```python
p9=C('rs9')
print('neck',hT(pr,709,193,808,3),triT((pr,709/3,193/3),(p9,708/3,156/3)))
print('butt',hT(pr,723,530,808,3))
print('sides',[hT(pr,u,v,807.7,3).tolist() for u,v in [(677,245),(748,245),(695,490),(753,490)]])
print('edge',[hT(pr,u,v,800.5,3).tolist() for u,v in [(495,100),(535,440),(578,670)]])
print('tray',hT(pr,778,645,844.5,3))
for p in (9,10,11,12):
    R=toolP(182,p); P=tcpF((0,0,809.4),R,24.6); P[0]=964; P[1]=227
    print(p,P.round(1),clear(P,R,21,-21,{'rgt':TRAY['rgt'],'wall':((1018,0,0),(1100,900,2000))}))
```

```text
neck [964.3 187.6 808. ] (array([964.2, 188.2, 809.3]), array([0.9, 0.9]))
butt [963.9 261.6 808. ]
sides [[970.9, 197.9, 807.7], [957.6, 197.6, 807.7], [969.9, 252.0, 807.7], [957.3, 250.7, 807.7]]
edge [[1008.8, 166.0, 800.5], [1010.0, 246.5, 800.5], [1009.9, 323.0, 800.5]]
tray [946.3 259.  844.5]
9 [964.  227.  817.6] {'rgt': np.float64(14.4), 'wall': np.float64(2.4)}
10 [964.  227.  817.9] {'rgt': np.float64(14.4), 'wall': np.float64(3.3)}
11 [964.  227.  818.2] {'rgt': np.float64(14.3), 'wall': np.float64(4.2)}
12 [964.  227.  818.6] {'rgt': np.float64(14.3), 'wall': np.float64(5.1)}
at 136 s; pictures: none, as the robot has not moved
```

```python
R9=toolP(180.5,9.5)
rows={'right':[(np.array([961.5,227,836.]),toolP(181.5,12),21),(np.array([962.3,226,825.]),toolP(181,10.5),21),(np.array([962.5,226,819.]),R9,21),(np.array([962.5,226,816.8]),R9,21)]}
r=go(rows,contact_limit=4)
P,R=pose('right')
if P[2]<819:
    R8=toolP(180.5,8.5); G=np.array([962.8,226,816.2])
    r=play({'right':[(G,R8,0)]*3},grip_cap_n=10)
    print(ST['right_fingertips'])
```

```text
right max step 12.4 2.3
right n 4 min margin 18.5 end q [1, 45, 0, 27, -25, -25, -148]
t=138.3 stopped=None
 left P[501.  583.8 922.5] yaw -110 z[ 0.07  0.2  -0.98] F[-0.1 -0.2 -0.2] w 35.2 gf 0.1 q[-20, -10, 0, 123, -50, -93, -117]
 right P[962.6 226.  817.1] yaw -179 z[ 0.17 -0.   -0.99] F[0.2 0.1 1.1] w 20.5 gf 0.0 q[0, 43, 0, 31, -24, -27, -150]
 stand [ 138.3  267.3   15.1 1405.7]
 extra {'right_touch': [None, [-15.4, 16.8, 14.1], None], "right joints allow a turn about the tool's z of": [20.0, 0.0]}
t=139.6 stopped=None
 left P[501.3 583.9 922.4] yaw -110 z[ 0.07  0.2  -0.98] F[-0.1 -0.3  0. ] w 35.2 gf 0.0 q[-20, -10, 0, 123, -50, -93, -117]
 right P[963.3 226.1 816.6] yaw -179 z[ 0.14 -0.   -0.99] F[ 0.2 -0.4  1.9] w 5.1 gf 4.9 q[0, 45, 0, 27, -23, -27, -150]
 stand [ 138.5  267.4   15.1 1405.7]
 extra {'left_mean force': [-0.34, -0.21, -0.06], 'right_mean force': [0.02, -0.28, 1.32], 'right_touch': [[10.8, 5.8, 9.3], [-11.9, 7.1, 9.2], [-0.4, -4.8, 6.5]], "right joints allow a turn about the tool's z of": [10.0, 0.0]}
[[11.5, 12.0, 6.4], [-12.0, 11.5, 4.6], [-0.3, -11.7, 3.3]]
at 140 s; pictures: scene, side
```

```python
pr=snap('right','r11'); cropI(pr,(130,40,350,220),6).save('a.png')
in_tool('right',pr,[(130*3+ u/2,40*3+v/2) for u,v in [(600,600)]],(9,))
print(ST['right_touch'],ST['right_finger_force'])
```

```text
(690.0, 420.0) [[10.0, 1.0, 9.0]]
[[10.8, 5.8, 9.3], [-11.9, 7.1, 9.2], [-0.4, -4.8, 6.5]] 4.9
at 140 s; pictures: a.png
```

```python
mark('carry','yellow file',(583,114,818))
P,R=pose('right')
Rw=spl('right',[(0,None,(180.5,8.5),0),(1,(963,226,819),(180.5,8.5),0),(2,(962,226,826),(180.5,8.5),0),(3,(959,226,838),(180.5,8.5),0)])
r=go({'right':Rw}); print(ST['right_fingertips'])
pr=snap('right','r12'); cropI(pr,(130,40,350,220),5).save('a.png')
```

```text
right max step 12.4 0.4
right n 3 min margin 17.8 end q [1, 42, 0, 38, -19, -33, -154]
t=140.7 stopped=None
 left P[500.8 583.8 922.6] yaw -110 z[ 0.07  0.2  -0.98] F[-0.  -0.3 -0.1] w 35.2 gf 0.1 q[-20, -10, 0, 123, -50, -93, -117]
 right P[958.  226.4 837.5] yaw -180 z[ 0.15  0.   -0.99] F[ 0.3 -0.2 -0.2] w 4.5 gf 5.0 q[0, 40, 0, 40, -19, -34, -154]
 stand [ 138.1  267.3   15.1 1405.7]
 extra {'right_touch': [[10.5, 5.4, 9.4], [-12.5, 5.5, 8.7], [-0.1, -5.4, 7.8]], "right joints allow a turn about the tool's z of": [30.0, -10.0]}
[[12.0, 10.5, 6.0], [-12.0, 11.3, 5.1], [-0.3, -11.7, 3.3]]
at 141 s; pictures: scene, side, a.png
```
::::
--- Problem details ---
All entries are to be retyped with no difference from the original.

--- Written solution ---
```python
p9=C('rs9')
print('neck',hT(pr,709,193,808,3),triT((pr,709/3,193/3),(p9,708/3,156/3)))
print('butt',hT(pr,723,530,808,3))
print('sides',[hT(pr,u,v,807.7,3).tolist() for u,v in [(677,245),(748,245),(695,490),(753,490)]])
print('edge',[hT(pr,u,v,800.5,3).tolist() for u,v in [(495,100),(535,440),(578,670)]])
print('tray',hT(pr,778,645,844.5,3))
for p in (9,10,11,12):
    R=toolP(182,p); P=tcpF((0,0,809.4),R,24.6); P[0]=964; P[1]=227
    print(p,P.round(1),clear(P,R,21,-21,{'rgt':TRAY['rgt'],'wall':((1018,0,0),(1100,900,2000))}))
```

```text
neck [964.3 187.6 808. ] (array([964.2, 188.2, 809.3]), array([0.9, 0.9]))
butt [963.9 261.6 808. ]
sides [[970.9, 197.9, 807.7], [957.6, 197.6, 807.7], [969.9, 252.0, 807.7], [957.3, 250.7, 807.7]]
edge [[1008.8, 166.0, 800.5], [1010.0, 246.5, 800.5], [1009.9, 323.0, 800.5]]
tray [946.3 259.  844.5]
9 [964.  227.  817.6] {'rgt': np.float64(14.4), 'wall': np.float64(2.4)}
10 [964.  227.  817.9] {'rgt': np.float64(14.4), 'wall': np.float64(3.3)}
11 [964.  227.  818.2] {'rgt': np.float64(14.3), 'wall': np.float64(4.2)}
12 [964.  227.  818.6] {'rgt': np.float64(14.3), 'wall': np.float64(5.1)}
at 136 s; pictures: none, as the robot has not moved
```

```python
R9=toolP(180.5,9.5)
rows={'right':[(np.array([961.5,227,836.]),toolP(181.5,12),21),(np.array([962.3,226,825.]),toolP(181,10.5),21),(np.array([962.5,226,819.]),R9,21),(np.array([962.5,226,816.8]),R9,21)]}
r=go(rows,contact_limit=4)
P,R=pose('right')
if P[2]<819:
    R8=toolP(180.5,8.5); G=np.array([962.8,226,816.2])
    r=play({'right':[(G,R8,0)]*3},grip_cap_n=10)
    print(ST['right_fingertips'])
```

```text
right max step 12.4 2.3
right n 4 min margin 18.5 end q [1, 45, 0, 27, -25, -25, -148]
t=138.3 stopped=None
 left P[501.  583.8 922.5] yaw -110 z[ 0.07  0.2  -0.98] F[-0.1 -0.2 -0.2] w 35.2 gf 0.1 q[-20, -10, 0, 123, -50, -93, -117]
 right P[962.6 226.  817.1] yaw -179 z[ 0.17 -0.   -0.99] F[0.2 0.1 1.1] w 20.5 gf 0.0 q[0, 43, 0, 31, -24, -27, -150]
 stand [ 138.3  267.3   15.1 1405.7]
 extra {'right_touch': [None, [-15.4, 16.8, 14.1], None], "right joints allow a turn about the tool's z of": [20.0, 0.0]}
t=139.6 stopped=None
 left P[501.3 583.9 922.4] yaw -110 z[ 0.07  0.2  -0.98] F[-0.1 -0.3  0. ] w 35.2 gf 0.0 q[-20, -10, 0, 123, -50, -93, -117]
 right P[963.3 226.1 816.6] yaw -179 z[ 0.14 -0.   -0.99] F[ 0.2 -0.4  1.9] w 5.1 gf 4.9 q[0, 45, 0, 27, -23, -27, -150]
 stand [ 138.5  267.4   15.1 1405.7]
 extra {'left_mean force': [-0.34, -0.21, -0.06], 'right_mean force': [0.02, -0.28, 1.32], 'right_touch': [[10.8, 5.8, 9.3], [-11.9, 7.1, 9.2], [-0.4, -4.8, 6.5]], "right joints allow a turn about the tool's z of": [10.0, 0.0]}
[[11.5, 12.0, 6.4], [-12.0, 11.5, 4.6], [-0.3, -11.7, 3.3]]
at 140 s; pictures: scene, side
```

```python
pr=snap('right','r11'); cropI(pr,(130,40,350,220),6).save('a.png')
in_tool('right',pr,[(130*3+ u/2,40*3+v/2) for u,v in [(600,600)]],(9,))
print(ST['right_touch'],ST['right_finger_force'])
```

```text
(690.0, 420.0) [[10.0, 1.0, 9.0]]
[[10.8, 5.8, 9.3], [-11.9, 7.1, 9.2], [-0.4, -4.8, 6.5]] 4.9
at 140 s; pictures: a.png
```

```python
mark('carry','yellow file',(583,114,818))
P,R=pose('right')
Rw=spl('right',[(0,None,(180.5,8.5),0),(1,(963,226,819),(180.5,8.5),0),(2,(962,226,826),(180.5,8.5),0),(3,(959,226,838),(180.5,8.5),0)])
r=go({'right':Rw}); print(ST['right_fingertips'])
pr=snap('right','r12'); cropI(pr,(130,40,350,220),5).save('a.png')
```

```text
right max step 12.4 0.4
right n 3 min margin 17.8 end q [1, 42, 0, 38, -19, -33, -154]
t=140.7 stopped=None
 left P[500.8 583.8 922.6] yaw -110 z[ 0.07  0.2  -0.98] F[-0.  -0.3 -0.1] w 35.2 gf 0.1 q[-20, -10, 0, 123, -50, -93, -117]
 right P[958.  226.4 837.5] yaw -180 z[ 0.15  0.   -0.99] F[ 0.3 -0.2 -0.2] w 4.5 gf 5.0 q[0, 40, 0, 40, -19, -34, -154]
 stand [ 138.1  267.3   15.1 1405.7]
 extra {'right_touch': [[10.5, 5.4, 9.4], [-12.5, 5.5, 8.7], [-0.1, -5.4, 7.8]], "right joints allow a turn about the tool's z of": [30.0, -10.0]}
[[12.0, 10.5, 6.0], [-12.0, 11.3, 5.1], [-0.3, -11.7, 3.3]]
at 141 s; pictures: scene, side, a.png
```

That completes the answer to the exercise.